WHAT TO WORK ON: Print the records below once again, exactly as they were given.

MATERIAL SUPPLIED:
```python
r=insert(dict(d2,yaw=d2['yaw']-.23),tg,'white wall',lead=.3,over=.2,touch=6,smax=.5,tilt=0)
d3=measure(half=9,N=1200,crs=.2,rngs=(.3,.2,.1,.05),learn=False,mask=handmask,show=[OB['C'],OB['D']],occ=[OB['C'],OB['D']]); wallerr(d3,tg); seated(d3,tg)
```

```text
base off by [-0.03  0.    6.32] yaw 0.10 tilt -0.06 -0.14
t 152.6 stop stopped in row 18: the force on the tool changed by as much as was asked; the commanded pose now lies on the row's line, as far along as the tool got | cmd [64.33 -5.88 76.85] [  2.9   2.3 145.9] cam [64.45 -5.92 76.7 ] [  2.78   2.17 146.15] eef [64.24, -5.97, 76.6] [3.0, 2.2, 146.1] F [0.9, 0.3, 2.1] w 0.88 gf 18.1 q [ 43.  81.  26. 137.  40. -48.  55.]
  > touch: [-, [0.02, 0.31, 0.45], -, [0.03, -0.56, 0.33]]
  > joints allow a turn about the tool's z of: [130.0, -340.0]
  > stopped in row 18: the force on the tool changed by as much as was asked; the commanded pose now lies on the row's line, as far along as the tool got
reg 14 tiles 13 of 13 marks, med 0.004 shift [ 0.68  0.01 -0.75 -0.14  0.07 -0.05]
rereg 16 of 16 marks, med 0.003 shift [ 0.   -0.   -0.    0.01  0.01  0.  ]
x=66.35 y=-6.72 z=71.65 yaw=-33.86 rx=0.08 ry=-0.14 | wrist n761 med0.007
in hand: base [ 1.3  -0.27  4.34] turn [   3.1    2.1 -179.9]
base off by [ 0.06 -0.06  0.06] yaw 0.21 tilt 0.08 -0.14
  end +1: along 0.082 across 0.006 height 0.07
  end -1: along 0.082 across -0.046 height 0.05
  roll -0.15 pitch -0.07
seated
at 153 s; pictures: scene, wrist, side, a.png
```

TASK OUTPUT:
```python
r=insert(dict(d2,yaw=d2['yaw']-.23),tg,'white wall',lead=.3,over=.2,touch=6,smax=.5,tilt=0)
d3=measure(half=9,N=1200,crs=.2,rngs=(.3,.2,.1,.05),learn=False,mask=handmask,show=[OB['C'],OB['D']],occ=[OB['C'],OB['D']]); wallerr(d3,tg); seated(d3,tg)
```

```text
base off by [-0.03  0.    6.32] yaw 0.10 tilt -0.06 -0.14
t 152.6 stop stopped in row 18: the force on the tool changed by as much as was asked; the commanded pose now lies on the row's line, as far along as the tool got | cmd [64.33 -5.88 76.85] [  2.9   2.3 145.9] cam [64.45 -5.92 76.7 ] [  2.78   2.17 146.15] eef [64.24, -5.97, 76.6] [3.0, 2.2, 146.1] F [0.9, 0.3, 2.1] w 0.88 gf 18.1 q [ 43.  81.  26. 137.  40. -48.  55.]
  > touch: [-, [0.02, 0.31, 0.45], -, [0.03, -0.56, 0.33]]
  > joints allow a turn about the tool's z of: [130.0, -340.0]
  > stopped in row 18: the force on the tool changed by as much as was asked; the commanded pose now lies on the row's line, as far along as the tool got
reg 14 tiles 13 of 13 marks, med 0.004 shift [ 0.68  0.01 -0.75 -0.14  0.07 -0.05]
rereg 16 of 16 marks, med 0.003 shift [ 0.   -0.   -0.    0.01  0.01  0.  ]
x=66.35 y=-6.72 z=71.65 yaw=-33.86 rx=0.08 ry=-0.14 | wrist n761 med0.007
in hand: base [ 1.3  -0.27  4.34] turn [   3.1    2.1 -179.9]
base off by [ 0.06 -0.06  0.06] yaw 0.21 tilt 0.08 -0.14
  end +1: along 0.082 across 0.006 height 0.07
  end -1: along 0.082 across -0.046 height 0.05
  roll -0.15 pitch -0.07
seated
at 153 s; pictures: scene, wrist, side, a.png
```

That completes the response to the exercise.